The torrents continued to pour into the river at Clearfield all day long. Renovo, southeast of Clearfield on the West Branch, was flooded by evening, May 31. By midnight, three-fourths of the town as flooded; out-buildings were floating away; the hotel was ruined; and the opera house had been demolished when a floating building struck it. Residents of Clearfield had warned Renovo and Lock Haven by telephone of the ever-rising flood.

Lock Haven lumber boom breaks

At 8 p.m., the West Branch at Lock Haven began to rise rapidly. People, fearing that the great lumber boom would break, fled from their homes. The log-dam held until 2 a.m., Saturday, June 1, when it broke with a great roar. Even after the tumbling logs had cleared the river at that point, the water continued to rise until 4 p.m., Saturday. At that peak of the flood, the water stood three feet higher than in 1865.19

Williamsport’s log boom follows

The West Branch was running seventeen feet deep at the time that the boom at Lock Haven broke. With the endless procession of the 73,000,000 feet of lumber spanning the river, the flood bore down on Williamsport where another log boom crossed the river.
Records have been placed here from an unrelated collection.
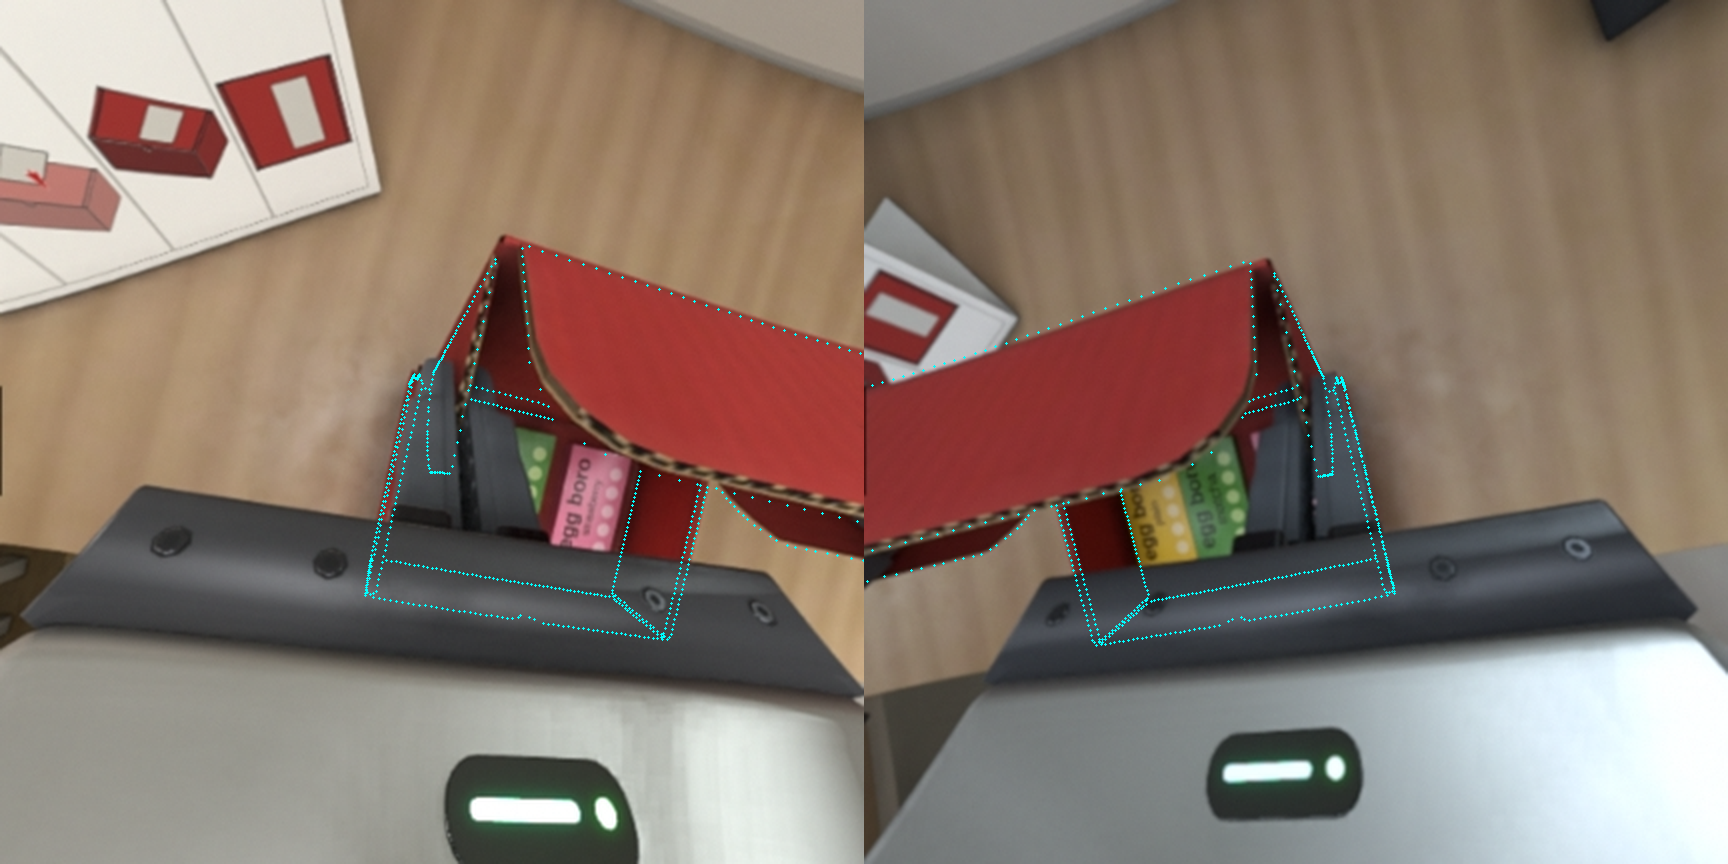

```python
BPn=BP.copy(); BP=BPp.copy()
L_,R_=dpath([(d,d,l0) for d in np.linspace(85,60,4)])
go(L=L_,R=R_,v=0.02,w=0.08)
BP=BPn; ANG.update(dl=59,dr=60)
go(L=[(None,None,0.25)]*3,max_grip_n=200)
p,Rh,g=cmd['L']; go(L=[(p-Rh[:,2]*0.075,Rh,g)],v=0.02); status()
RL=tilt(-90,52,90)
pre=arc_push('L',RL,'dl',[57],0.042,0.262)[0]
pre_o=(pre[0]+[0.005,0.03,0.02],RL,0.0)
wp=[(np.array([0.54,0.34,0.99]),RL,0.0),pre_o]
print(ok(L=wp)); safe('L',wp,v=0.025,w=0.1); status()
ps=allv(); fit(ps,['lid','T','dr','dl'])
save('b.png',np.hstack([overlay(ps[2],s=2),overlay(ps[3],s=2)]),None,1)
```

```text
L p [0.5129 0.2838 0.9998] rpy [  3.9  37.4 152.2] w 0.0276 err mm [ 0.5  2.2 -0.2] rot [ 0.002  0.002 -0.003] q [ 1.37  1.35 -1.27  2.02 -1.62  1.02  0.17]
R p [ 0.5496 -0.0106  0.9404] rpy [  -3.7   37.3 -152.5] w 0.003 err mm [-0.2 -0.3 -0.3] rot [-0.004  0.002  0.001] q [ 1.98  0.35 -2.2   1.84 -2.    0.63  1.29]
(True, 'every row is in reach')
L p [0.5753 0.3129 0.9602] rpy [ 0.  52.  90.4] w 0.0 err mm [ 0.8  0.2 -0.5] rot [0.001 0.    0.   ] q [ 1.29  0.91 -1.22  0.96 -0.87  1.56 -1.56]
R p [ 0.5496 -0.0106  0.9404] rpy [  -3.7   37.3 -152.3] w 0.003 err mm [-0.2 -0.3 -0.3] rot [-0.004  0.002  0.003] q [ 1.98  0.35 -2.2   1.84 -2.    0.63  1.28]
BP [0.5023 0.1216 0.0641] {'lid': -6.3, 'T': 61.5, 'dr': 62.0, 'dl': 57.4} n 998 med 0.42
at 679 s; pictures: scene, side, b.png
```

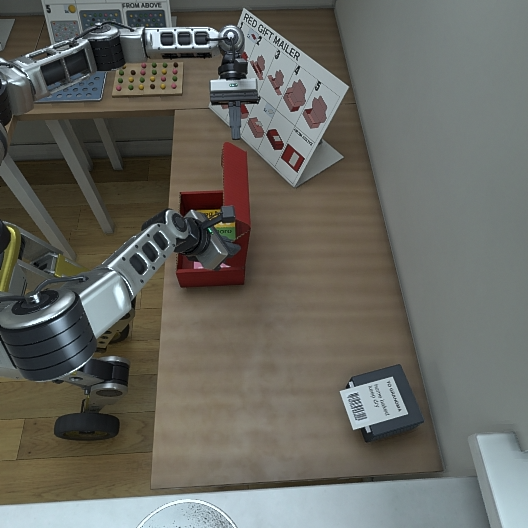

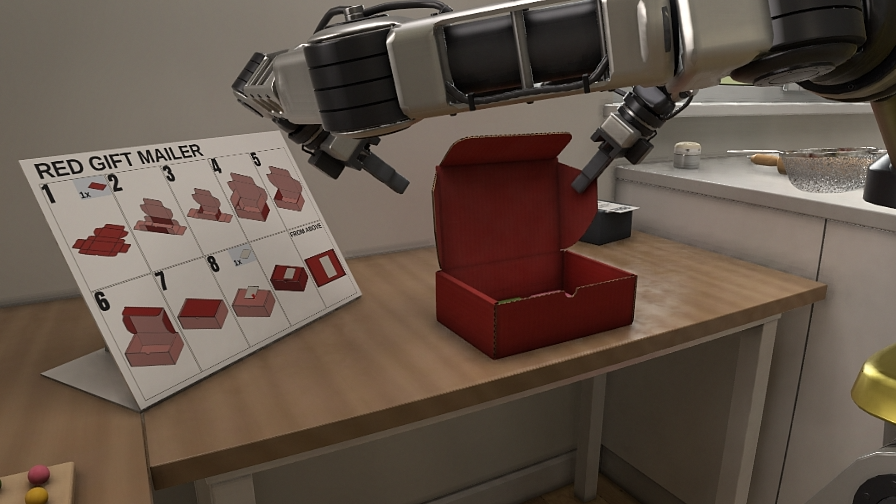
The flood entered Williamsport at 3 a.m., Saturday morning. For six hours, the chains of the boom were able to hold the great mass of logs in place; then with a crackling roar, the two great burdens of logs were free; 150,000,000 feet of logs started southward to the main channel of the Susquehanna. In the wake of the logs, floated all sorts of manufacture and finished lumber products from the Williamsport mills, a railroad station, and a steady procession of barns, sheds, chicken-coops, and outhouses.

The flood at Milton threw a road bridge against a railroad trestle which fell; the two structures then destroyed a second railroad bridge. At Sunbury the West Branch unites with the Susquehanna. When the flood reached the junction city, the force of water was so great that the flood rushed up into the North Branch before its waters were accommodated by the main channel.20 …

  • 19 McMaster, op. Cit., 211-214. McMaster has the best account of the flood on the Susquehanna River systems. While his manuscript in the Historical Society of Pennsylvania is devoid of citation, it is evident that he read the newspapers in the Susquehanna towns to arrive at the exact time for destruction of bridges and log-booms.
  • 20Ibid., 214-215.

Excerpt from Nathan Daniel Shappee, History of Johnstown, Unpublished doctoral dissertation, University of Pittsburgh, 1940. Pages 238-239.